Даже с Гарри я столько не смеялся, был более скованным и одновременно раскрывал тайники своей души, в то же время познавая возможности собственного тела… А с Блейзом не надо заниматься поучительными историями об унижениях Альбуса, жуткого самолечения, ещё более страшного, высасывающего душу не хуже Дементора, чувства полного, колоссального одиночества… вот и сейчас даже тайком от самого себя вспоминать не нужно… вот уже Блейз подобрался совсем близко, но вместо того, чтобы поцеловать, надувает губы, становясь ещё большим ребёнком, и просит:
- Сев, в-всего разик.
- Только поцеловать, ну, можешь ещё шеей заняться, я не против.
Он молниеносно оказыается у меня на коленях и целует так, как это делают дети - чмокает в щёку, потом в глазах его появлется звёздный свет, и он начинает покрывать поцелуями, глубокими, до боли от охватившего меня вожделения, шею, ласкает языком кожу за ухом, прикусывает мочку… у кого, где и когда этот юноша научился… такой изысканной ласке, к которой приходят годами, и я тихо спрашиваю, как около полумесяца назад:
- Неужели ты… сам придумываешь эти ласки?
Он на миг отвлекается от своего занятия и, лаская мои волосы, нежно шепчет:
- А это разврат?
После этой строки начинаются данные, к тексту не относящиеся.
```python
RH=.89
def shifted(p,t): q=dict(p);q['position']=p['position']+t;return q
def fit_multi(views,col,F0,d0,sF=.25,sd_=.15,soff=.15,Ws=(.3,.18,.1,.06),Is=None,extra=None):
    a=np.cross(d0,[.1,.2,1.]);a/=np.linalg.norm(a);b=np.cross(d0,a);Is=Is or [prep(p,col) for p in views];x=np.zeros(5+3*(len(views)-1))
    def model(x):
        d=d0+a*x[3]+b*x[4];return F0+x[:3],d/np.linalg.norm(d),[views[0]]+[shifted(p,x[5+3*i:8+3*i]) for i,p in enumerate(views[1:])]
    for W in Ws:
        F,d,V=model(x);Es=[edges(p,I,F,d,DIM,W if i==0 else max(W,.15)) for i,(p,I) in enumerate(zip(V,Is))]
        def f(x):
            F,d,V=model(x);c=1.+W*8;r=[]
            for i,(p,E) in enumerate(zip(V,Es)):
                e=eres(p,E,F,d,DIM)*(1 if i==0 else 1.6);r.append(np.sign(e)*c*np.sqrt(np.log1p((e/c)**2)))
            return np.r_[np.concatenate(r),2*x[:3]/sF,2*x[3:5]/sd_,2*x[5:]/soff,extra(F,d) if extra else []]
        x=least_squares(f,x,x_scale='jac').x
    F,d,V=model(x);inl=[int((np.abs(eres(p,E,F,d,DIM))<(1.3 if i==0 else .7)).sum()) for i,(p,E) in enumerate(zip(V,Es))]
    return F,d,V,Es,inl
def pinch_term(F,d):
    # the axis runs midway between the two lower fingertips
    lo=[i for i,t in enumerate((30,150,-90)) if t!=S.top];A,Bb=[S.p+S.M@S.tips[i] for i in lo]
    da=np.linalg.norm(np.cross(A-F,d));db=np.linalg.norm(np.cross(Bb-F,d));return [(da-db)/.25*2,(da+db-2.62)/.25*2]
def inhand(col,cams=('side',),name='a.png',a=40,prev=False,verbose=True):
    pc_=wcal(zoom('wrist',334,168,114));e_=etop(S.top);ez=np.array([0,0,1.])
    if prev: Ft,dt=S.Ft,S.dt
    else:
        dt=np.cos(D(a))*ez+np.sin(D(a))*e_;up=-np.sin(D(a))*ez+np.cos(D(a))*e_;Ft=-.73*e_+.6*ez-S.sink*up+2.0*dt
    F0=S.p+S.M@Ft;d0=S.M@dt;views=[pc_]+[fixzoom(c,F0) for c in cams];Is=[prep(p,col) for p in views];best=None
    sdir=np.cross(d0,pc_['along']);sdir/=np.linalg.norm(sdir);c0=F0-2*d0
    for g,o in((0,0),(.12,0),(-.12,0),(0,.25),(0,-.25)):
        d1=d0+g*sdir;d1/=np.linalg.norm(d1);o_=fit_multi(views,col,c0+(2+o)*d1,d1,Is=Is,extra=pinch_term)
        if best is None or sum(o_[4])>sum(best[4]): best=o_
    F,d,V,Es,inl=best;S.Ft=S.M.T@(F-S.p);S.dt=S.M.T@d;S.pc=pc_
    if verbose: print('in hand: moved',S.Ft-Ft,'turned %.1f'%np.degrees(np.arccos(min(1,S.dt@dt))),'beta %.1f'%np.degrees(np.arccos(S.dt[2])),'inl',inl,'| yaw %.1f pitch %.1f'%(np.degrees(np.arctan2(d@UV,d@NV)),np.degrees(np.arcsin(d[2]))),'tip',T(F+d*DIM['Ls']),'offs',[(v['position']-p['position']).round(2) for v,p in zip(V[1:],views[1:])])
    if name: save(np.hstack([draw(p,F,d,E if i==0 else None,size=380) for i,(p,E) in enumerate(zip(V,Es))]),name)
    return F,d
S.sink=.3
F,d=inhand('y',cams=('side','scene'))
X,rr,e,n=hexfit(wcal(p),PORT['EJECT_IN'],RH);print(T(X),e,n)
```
Скажи.Только не смейся потому, что, да, это я сам… так тебя люблю.
- Нет, возлюбленный мой, конечно это - не разврат, это называется любовными играми. А то, что ты сам, несмотря ни на что, сохранил способность, а, главное, желание экспериментировать в весёлой науке любви, говорит лишь о силе твоего духа, ну и… любви ко мне. Ты пробовал проделать то же самое с Клодиусом? Ответь - я не буду ревновать к такому паршивцу.
- Д-да, пробовал, пару раз поласкать его лицо, но он не позволил, сказав, что это «глупые игры для сосунков», так он сказал. Я даже полностью обнажённым его не видел, только фрагментами, главный из которых… ну, ты понимаешь. А ещё он почти всегда был сверху и там бы и оставался, но удовлетворить его могло только около десяти актов за ночь. Подожди, я расскажу всё, чтобы ты знал, а то у меня потом смелости не хватит рта раскрыть, а сейчас я навеселе и могу говорить, так вот, если бы он не утомлялся так сильно, будучи сверху, а он был грузноват, мой Клодиус, да и остаётся таким, мне и не удалось бы побывать в его излюбленной позе… но быть с тобой - это совершенно иное, это обострение всех органов чувств, нет, это просто непостижимое ощущение парения, как птица…
- А приземление очень неприятно?
- Если ты о семяизвержении, то след этого чувства остаётся надолго, анус тоже пульсирует и снова жаждет либо нового соития, либо преобладает «жажда» пениса овладевать снова и снова. Так что для меня единичная эякуляция лишь подталкивает к дальнейшему занятию любовью - весёлой наукой, как ты говоришь.